~確かな志を心に刻んで~
校長 渡辺 康弘
昭和50年4月に大玉中学校として開校以来,第42回目の卒業生となられた80名の皆さん,卒業おめでとう。心からお祝い申し上げます。
皆さんは,平成26年4月に入学以来,6年前に発生した東日本大震災からの復興の歩みが進む社会の中で,これからの大玉中学校の創造に向けて,そして,ふくしまの復興の担い手となるべく,その基盤となる人間としての生き方を日々追求してきたことと思います。
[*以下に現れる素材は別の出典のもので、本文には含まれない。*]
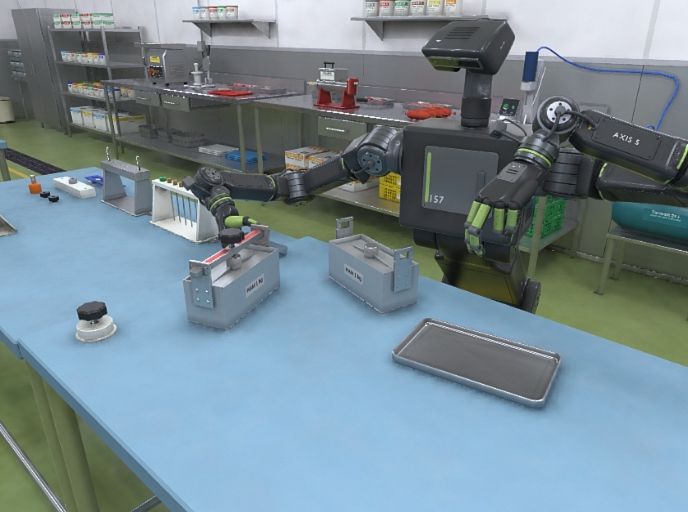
卒業というこの節目の時に,「これからどんな人間になろうとしているのか」と自分自身に問いかけ,確かな志を心に刻んでほしいと願います。
今,卒業証書を手にした瞬間の一人ひとりの決意に満ちた表情を見て,私は胸が熱くなりました。昨年4月の初めての出会いの日から,皆さんは少し照れながらもいつも明るく人なつこく,様々な場面で私の心の中に素敵な印象を残してくれました。授業や部活動,各種大会での真剣なまなざしと修学旅行や体育大会などで見せた満面の笑みは,まさに今を生きる青春の象徴でした。あだたら祭における各学級の心と心をつないだ合唱とユーモアの中にも先生方への感謝の気持ちがこめられたステージ発表,そして当日皆さんのほほを伝わった涙は,将来にわたりつながっていくであろう仲間との絆の象徴でした。校長室での会食で,将来の夢を語る皆さんの姿から,私は,失いかけていた挑戦への新たな勇気をもらいました。そして冬が来て,進路目標の実現に向けて努力する引き締まった表情は,試練に立ち向かうたくましい姿でもありました。できることならば時間を戻してそれぞれの瞬間で得た感動をもう一度確かめたくなるものばかりです。
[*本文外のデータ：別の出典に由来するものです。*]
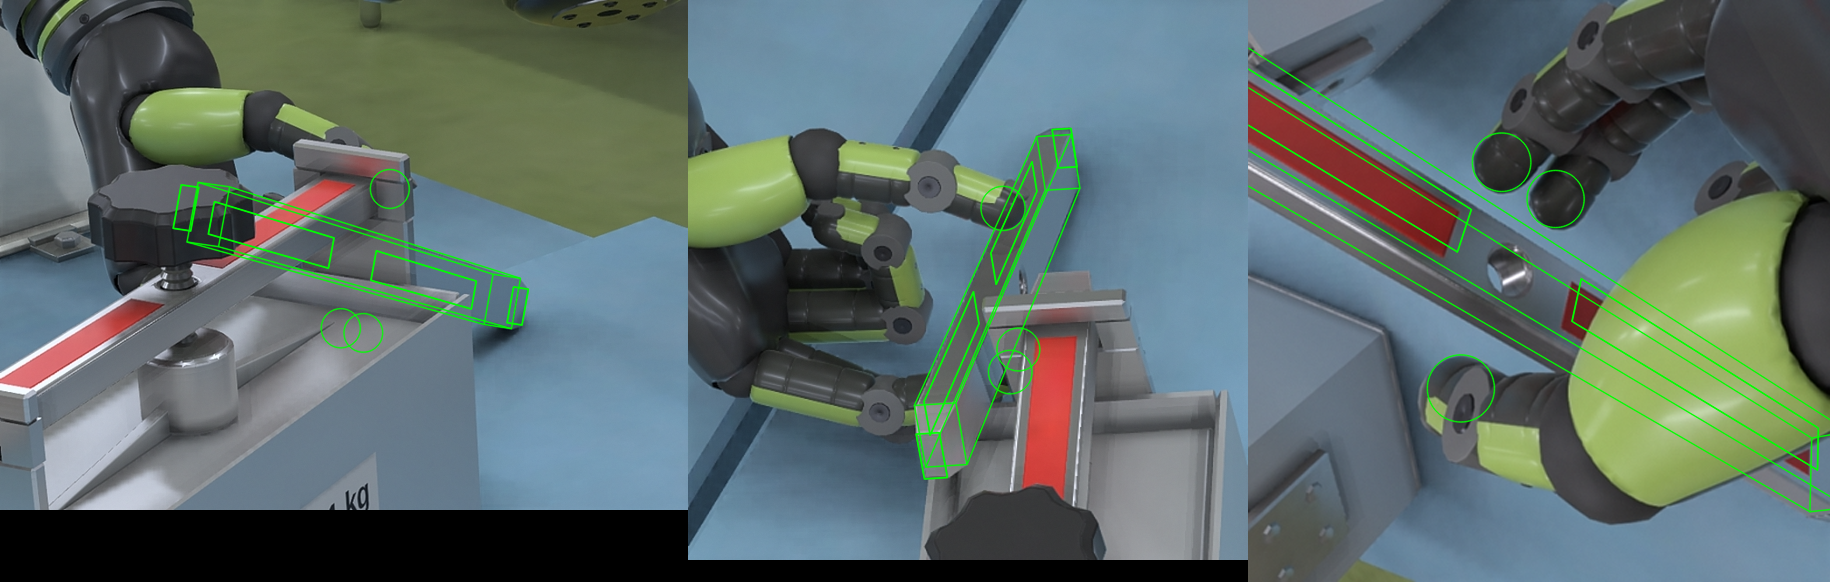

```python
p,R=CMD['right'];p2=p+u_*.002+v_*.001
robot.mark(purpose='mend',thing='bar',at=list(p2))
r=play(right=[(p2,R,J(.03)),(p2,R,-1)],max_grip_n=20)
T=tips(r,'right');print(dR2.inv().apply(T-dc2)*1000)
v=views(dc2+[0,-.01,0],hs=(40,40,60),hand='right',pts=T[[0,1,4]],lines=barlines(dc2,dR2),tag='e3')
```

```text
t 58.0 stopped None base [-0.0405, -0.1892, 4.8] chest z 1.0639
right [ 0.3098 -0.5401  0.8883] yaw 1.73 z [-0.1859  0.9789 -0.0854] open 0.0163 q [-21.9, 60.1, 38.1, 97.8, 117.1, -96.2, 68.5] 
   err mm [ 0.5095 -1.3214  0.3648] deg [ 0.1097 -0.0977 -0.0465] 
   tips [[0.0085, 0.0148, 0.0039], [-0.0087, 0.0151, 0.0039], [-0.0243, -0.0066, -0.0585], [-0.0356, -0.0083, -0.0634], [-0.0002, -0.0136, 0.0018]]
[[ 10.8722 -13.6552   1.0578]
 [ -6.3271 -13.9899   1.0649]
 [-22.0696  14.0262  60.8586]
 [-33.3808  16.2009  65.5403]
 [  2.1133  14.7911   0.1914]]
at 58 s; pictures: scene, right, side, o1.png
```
皆さんがこの学校で過ごした3年間の様々な日々,うまくいったことも失敗したことも全て無駄ではなかったと信じています。そして皆さんは確かな成長を遂げました。どうか自信を持って力強い第一歩を,この母校から踏み出して行きなさい。
卒業生の皆さん,いよいよお別れです。3年間の中学校生活を力と誇りにして,勇気を翼にこめて,希望の風に乗り,自分の志に向けて歩き出しなさい。そしていつまでも命を大切にして下さい。
~夢~
新年明けましておめでとうございます。
大玉中学校の全校生241名と全教職員29名が,無事に新しい年を迎えたられたことを喜びたいと思います。
今日は,最初に小学6年生の作文を紹介します。
ぼくの夢 この六年間で一番思い出に残ったことはテニスで日本一になったことです。練習で一生懸命やった結果が出たと思います。 全国選抜や全国小学生大会,全日本ジュニアの三つの試合で優勝しました。 一試合一試合を「絶対勝つぞ」と思ってやりました。そして「優勝」までいけた時は,すごくうれしかったです。 ぼくはテニスのラリーが長く激しく続くところが好きです。いろいろなコースに打ちわけ,深く打ったり短く打ったりします。チャンスボールがきた時,強いボールを打つのが好きです。決まった特はすごく気持ちがいいです。このショットがいつも打てるように練習していきたいです。 試合に出ることで友達が増えました。友達が増えたおかげでいろいろな話をしたりいっしょに練習したりできます。それもテニスが好きな一つです。 これからはだれにも負けないように,苦しい練習も絶対あきらめずに全力でとりくんでいこうと思います。 夢は世界チャンピオンになることです。夢に向かって一歩一歩がんばっていきます。 松江市立乃木小学校6年 錦織 圭 |
錦織選手のように,世界で戦う日本人のスポーツ選手は沢山います。それらの選手に共通することは,小学生の時点で将来の目標を掲げ,それを常に意識し,そして作文に書けるほどに明確に持っていたということがあります。夢や目標は,紙に書くことが叶うための第一歩であると言われていますが,書くだけで目標が叶うのではなく,書かずにはいられないほどの目標・夢だからこそどんなに辛い練習でも諦めずに頑張り抜き,叶えることができたのだと思います。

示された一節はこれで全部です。